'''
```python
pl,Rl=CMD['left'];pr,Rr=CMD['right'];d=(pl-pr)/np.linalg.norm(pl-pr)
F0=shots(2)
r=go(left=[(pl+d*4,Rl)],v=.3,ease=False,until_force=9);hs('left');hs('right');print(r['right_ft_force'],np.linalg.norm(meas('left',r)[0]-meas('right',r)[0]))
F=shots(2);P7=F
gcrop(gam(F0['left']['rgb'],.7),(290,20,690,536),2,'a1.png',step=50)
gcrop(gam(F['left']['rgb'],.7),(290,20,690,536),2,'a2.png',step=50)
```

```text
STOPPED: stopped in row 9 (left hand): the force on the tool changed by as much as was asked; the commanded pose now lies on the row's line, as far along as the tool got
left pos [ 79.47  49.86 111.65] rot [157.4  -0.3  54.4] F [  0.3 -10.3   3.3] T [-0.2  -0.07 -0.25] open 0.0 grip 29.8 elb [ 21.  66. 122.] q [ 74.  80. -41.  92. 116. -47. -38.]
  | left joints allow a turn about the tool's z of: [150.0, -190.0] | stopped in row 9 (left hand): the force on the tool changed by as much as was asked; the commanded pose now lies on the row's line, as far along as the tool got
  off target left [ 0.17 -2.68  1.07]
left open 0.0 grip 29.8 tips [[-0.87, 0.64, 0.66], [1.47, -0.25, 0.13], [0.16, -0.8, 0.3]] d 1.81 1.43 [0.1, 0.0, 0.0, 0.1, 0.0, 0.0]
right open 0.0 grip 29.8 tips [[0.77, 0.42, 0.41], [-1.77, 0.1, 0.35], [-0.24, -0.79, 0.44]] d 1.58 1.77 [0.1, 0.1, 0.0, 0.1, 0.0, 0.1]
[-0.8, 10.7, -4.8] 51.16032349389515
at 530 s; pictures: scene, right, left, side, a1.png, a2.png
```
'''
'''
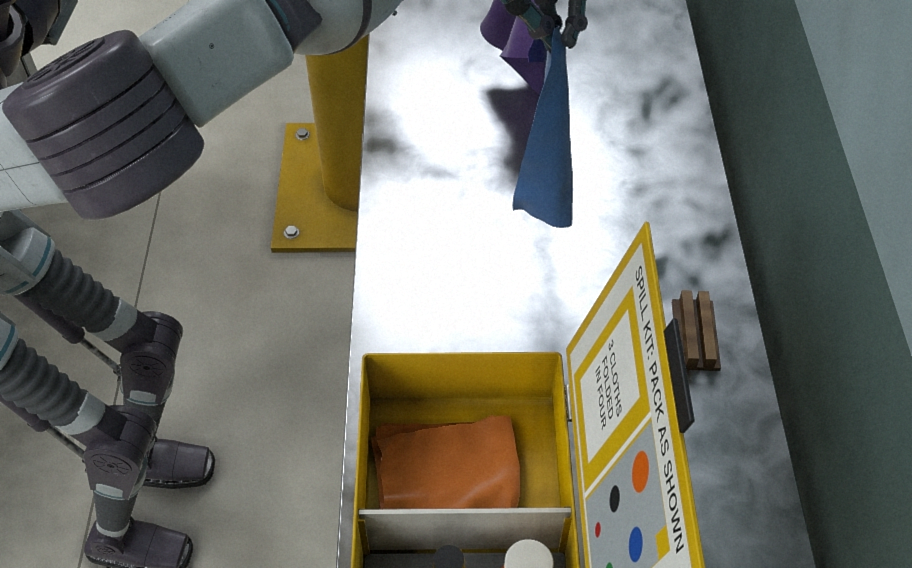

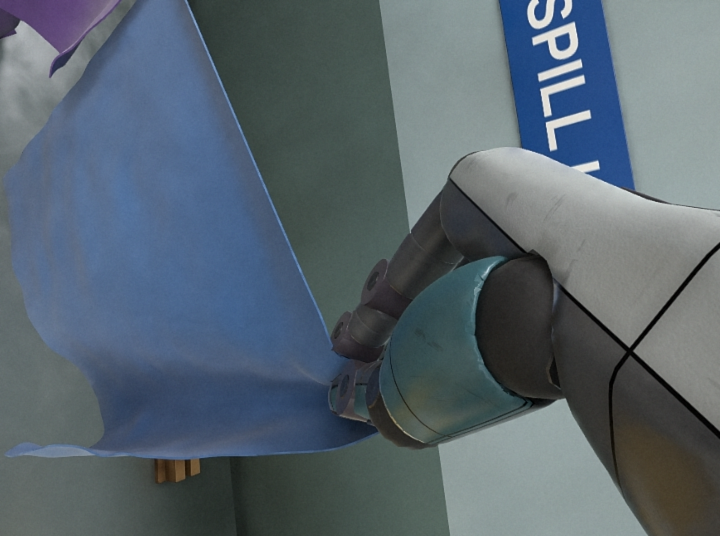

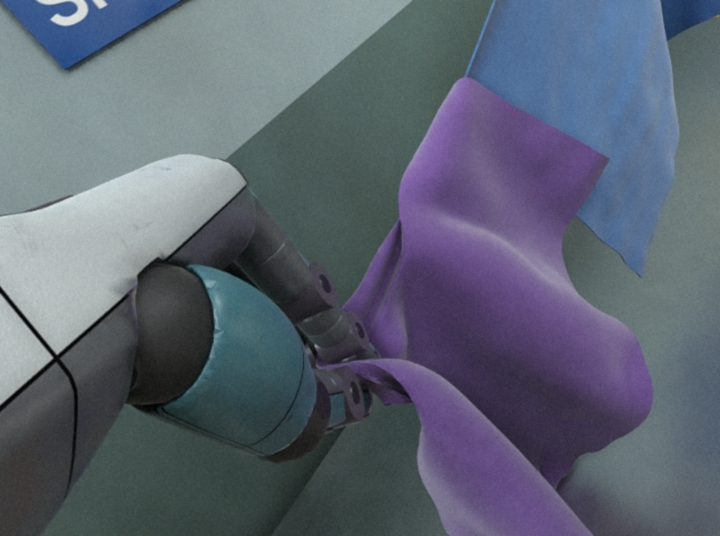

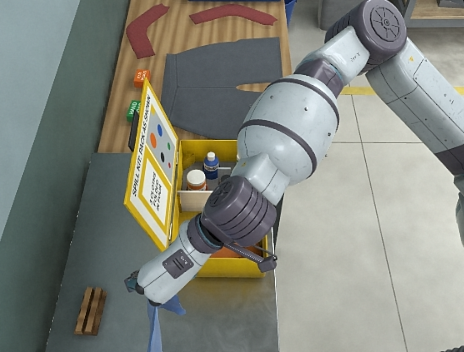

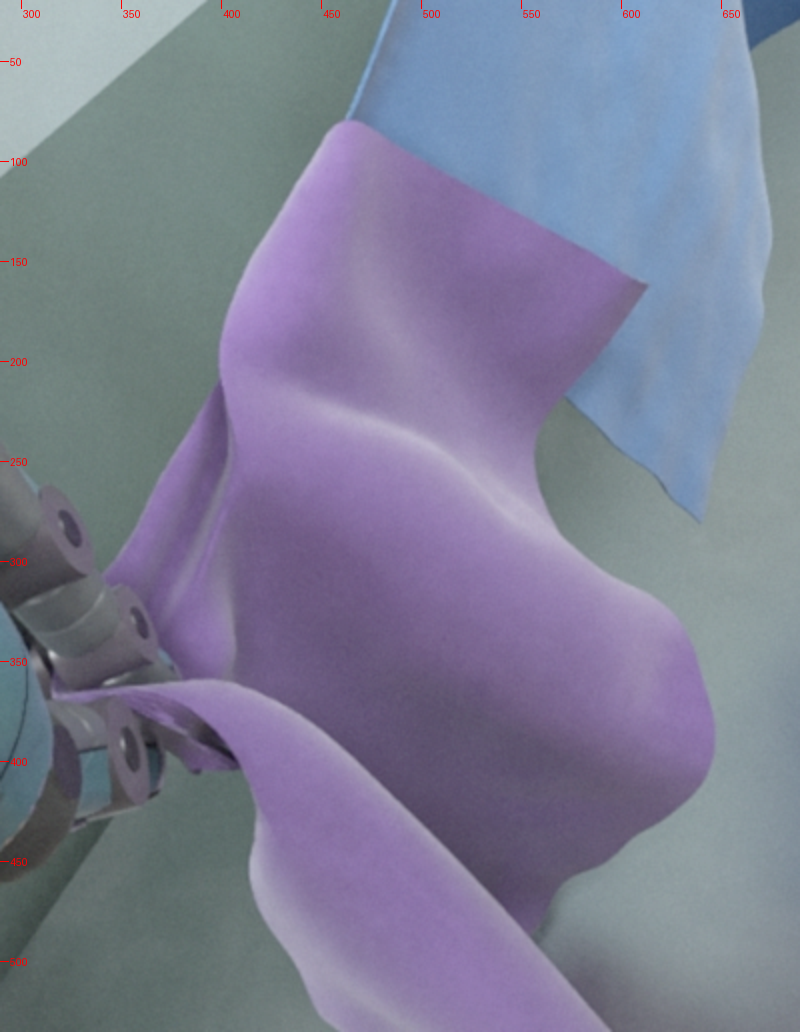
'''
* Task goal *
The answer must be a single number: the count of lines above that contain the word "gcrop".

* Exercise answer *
2